Artworks from SFCA collection on display in New York

April 12, 2024

Artworks by Toshiko Takaezu and Isami Doi are featured in two exhibits currently open in New York.

“Toshiko Takaezu: Worlds Within” at the Noguchi Museum

“Toshiko Takaezu: Worlds Within” at the Noguchi Museum, March 20 – July 28, 2024.

“On the centennial anniversary of the birth of artist Toshiko Takaezu (1922–2011), The Isamu Noguchi Foundation and Garden Museum announced its major touring retrospective and monograph centered on her work and life. This is the first nationally touring retrospective of Takaezu’s work in over twenty years. To coincide with the exhibition, the Museum has published a new monograph in association with Yale University Press. Also titled Toshiko Takaezu: Worlds Within, it represents the most ambitious monograph on an American ceramic artist to date.

The retrospective is organized by The Isamu Noguchi Foundation and Garden Museum with assistance from the Toshiko Takaezu Foundation and the Takaezu family. It is co-curated by art historian Glenn Adamson, Noguchi Museum Curator Kate Wiener, and composer and sound artist Leilehua Lanzilotti. The exhibition was conceived and developed with former Noguchi Museum Senior Curator Dakin Hart. The show at The Noguchi Museum features approximately 200 works from private and public collections around the country. Following its presentation at The Noguchi Museum, the exhibition will travel to several additional venues across the United States. Planned venues include the Cranbrook Art Museum (September 11, 2024–January 12, 2025), the Museum of Fine Arts, Houston (March 2–May 18, 2025), the Chazen Museum of Art, University of Wisconsin-Madison (September 8–December 23, 2025), and the Honolulu Museum of Art (February 13–July 26, 2026).” Read more on the Noguchi Museum website: noguchi.org/museum/exhibitions/view/toshiko-takaezu.
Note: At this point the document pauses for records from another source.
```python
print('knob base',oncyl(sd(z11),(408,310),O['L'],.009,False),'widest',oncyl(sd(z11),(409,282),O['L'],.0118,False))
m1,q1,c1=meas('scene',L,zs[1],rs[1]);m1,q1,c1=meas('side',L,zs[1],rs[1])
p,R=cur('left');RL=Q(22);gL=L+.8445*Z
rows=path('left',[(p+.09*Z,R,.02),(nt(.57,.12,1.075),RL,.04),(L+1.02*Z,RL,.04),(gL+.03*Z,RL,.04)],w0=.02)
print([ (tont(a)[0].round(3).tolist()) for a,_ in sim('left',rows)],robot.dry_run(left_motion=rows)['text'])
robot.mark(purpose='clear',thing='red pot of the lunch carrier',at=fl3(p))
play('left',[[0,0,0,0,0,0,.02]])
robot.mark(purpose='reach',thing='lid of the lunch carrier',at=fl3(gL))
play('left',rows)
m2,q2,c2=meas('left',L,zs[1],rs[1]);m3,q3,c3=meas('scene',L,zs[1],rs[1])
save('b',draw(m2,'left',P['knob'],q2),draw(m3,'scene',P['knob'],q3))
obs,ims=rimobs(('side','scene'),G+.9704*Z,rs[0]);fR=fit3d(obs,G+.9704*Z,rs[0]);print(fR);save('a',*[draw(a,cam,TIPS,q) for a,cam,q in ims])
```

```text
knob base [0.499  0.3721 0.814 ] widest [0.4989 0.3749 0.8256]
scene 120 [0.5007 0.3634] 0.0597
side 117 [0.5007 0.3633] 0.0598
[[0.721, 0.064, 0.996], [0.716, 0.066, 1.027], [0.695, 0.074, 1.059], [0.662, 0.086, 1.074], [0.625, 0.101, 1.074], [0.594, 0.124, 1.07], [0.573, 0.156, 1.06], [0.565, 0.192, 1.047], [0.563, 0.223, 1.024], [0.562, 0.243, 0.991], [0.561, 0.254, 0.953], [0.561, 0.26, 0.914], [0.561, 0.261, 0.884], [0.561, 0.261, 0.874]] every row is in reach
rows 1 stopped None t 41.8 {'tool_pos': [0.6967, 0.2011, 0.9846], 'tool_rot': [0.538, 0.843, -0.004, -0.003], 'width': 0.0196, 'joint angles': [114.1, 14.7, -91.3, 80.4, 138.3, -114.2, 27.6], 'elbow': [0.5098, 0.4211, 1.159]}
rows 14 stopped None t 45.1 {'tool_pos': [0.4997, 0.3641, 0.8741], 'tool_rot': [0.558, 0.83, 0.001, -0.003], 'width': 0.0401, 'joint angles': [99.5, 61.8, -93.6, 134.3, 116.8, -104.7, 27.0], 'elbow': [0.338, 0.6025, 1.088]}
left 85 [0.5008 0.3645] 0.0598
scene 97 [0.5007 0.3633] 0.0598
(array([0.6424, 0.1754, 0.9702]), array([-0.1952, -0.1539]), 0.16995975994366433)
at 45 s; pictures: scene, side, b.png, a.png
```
“Global Connections” at the Samuel Dorsky Museum of Art

“Global Connections: Works by Miguel Covarrubias, Isami Doi, Aaron Douglas, and Winold Reiss”, The Dorsky at SUNY New Paltz, February 4 – July 21, 2024.

“Global Connections shines a light on four artists who crossed paths in New York during the 1920s. The city was rapidly becoming a cultural hub that attracted artists from distant states and far-flung countries. Isami Doi moved to New York from Hawaii, Aaron Douglas from Kansas, Miguel Covarrubias from Mexico City, Mexico, and Winold Reiss from Karlsruhe, Germany.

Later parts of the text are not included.